Torture: Bush Reaps What Kennedy Sowed


By Steve Weissman
http://www.truthout.org/docs_04/062404A.shtml
t r u t h o u t | Perspective

Thursday 24 June 2004

New photos of American soldiers raping and killing Iraqis will likely emerge in the coming days, as Secretary Rumsfeld obliquely warned us weeks ago. Far more graphic than any images we have yet seen, they will again drag Team Bush through the mud, further mocking their claims to uphold human rights and mucking up their celebration of "Iraqi sovereignty."

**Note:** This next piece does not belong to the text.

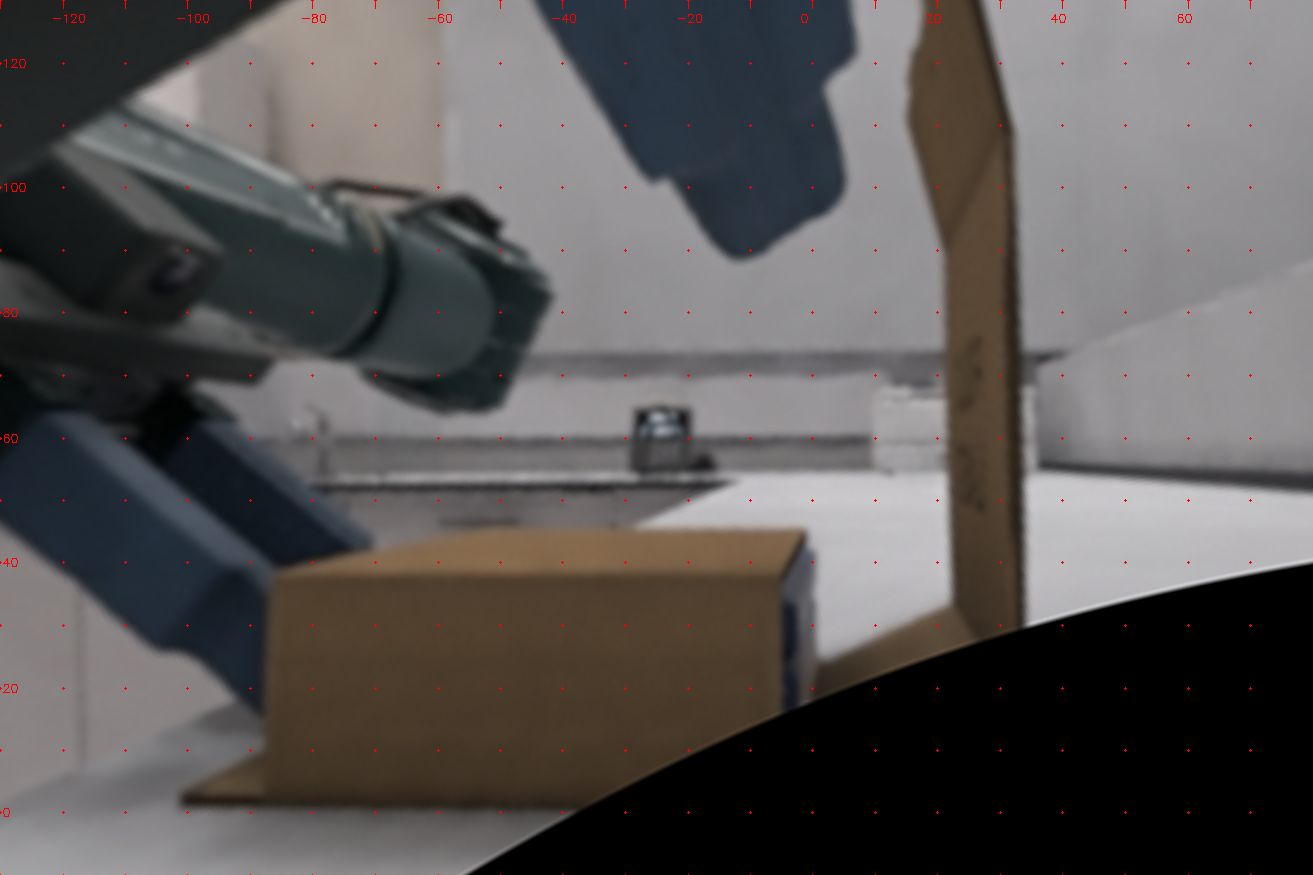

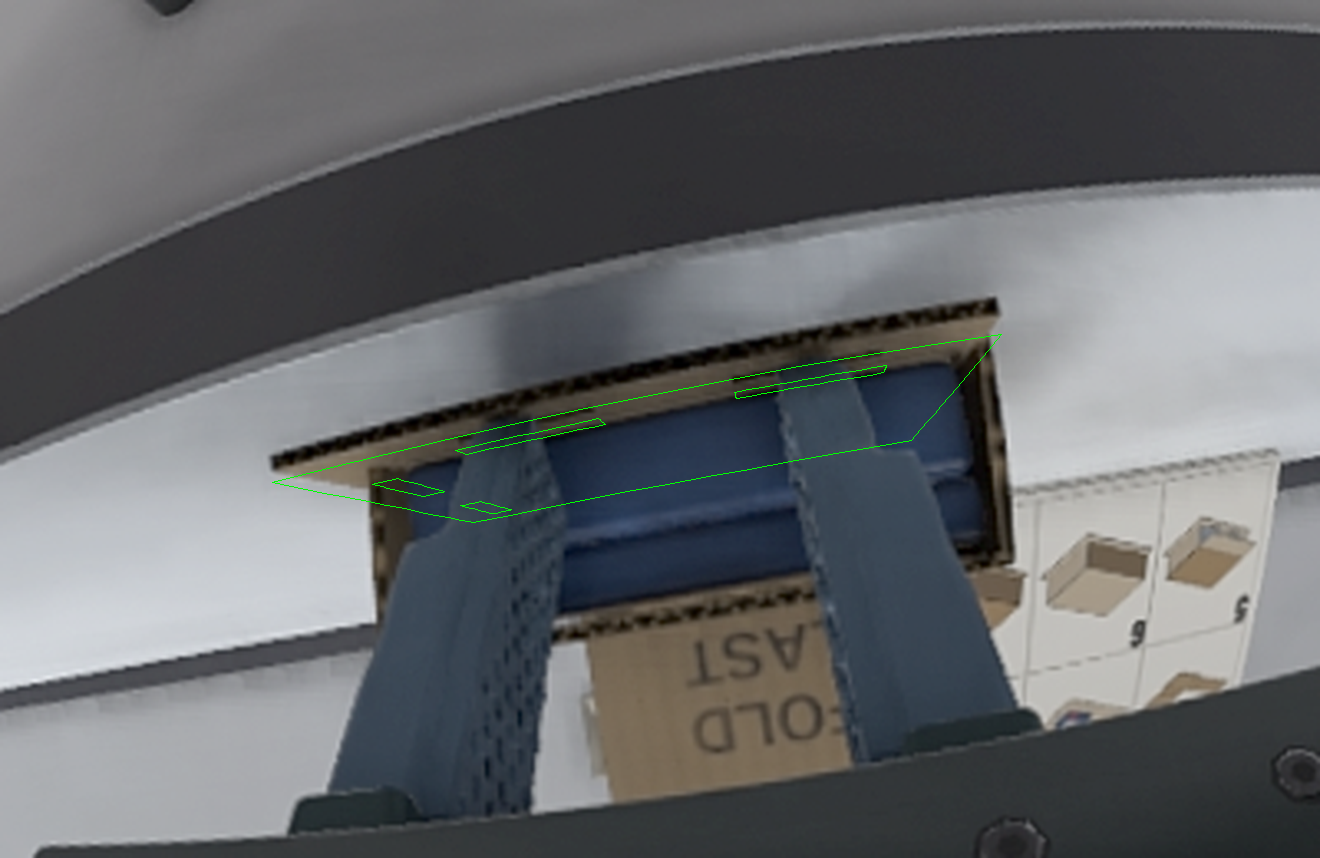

Taking the scandal beyond coercive interrogation, the new horror show will make real the brutality that war brings out, especially against men and women who look, dress, talk, eat, and worship in ways that seem so foreign. In young soldiers from Kansas and West Virginia, we will see the same contempt that European conquerors showed in their colonial flings, even as they preached the Word of God or the Values of Western Civilization. In jargon of an electronic age, we will hear the blood-curdling echoes of earlier American heroes wresting control of an entire continent from those who lived there before, not to mention those pumped-up imperial forays across the Pacific and into Latin America.

Remember Manifest Destiny and the White Man's Burden, the high-minded phrases that hid the old down-and-dirty? War on Terror, Democracy (of an export kind), and the New American Century follow in the same tradition, celebrated or despised depending on which side of the boot one sees and who ends up with the oil. Only now, most of the world - and growing numbers of Americans - want to shed the whole bloody business.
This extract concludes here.